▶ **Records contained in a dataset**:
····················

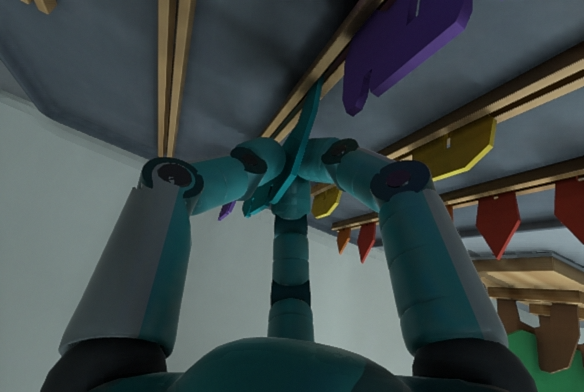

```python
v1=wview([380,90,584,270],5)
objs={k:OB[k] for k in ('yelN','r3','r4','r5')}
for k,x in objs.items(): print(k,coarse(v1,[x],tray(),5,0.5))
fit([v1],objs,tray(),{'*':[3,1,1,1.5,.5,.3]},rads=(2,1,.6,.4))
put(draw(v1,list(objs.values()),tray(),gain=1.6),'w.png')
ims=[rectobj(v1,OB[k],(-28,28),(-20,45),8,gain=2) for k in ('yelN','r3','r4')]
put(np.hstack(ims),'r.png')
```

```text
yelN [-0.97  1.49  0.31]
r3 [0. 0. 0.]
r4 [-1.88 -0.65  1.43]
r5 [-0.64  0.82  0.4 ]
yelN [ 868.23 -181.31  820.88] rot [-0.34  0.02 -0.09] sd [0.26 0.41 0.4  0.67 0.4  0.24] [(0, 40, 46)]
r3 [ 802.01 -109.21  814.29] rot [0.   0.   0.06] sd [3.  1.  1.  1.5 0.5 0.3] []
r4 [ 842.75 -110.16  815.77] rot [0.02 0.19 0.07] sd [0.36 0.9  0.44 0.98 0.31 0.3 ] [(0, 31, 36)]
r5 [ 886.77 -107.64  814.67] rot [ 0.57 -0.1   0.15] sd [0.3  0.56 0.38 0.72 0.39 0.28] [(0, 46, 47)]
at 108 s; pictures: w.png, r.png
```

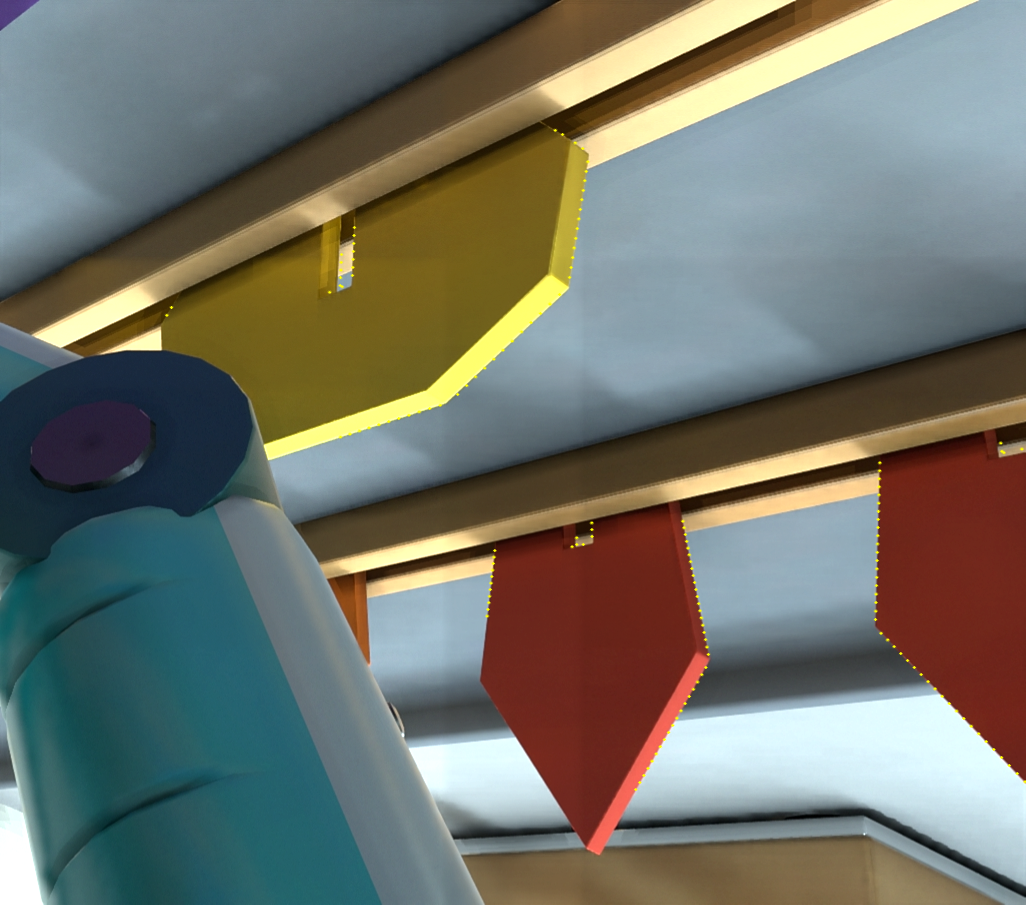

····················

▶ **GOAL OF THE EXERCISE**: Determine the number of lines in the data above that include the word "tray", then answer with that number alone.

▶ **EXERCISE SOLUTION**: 3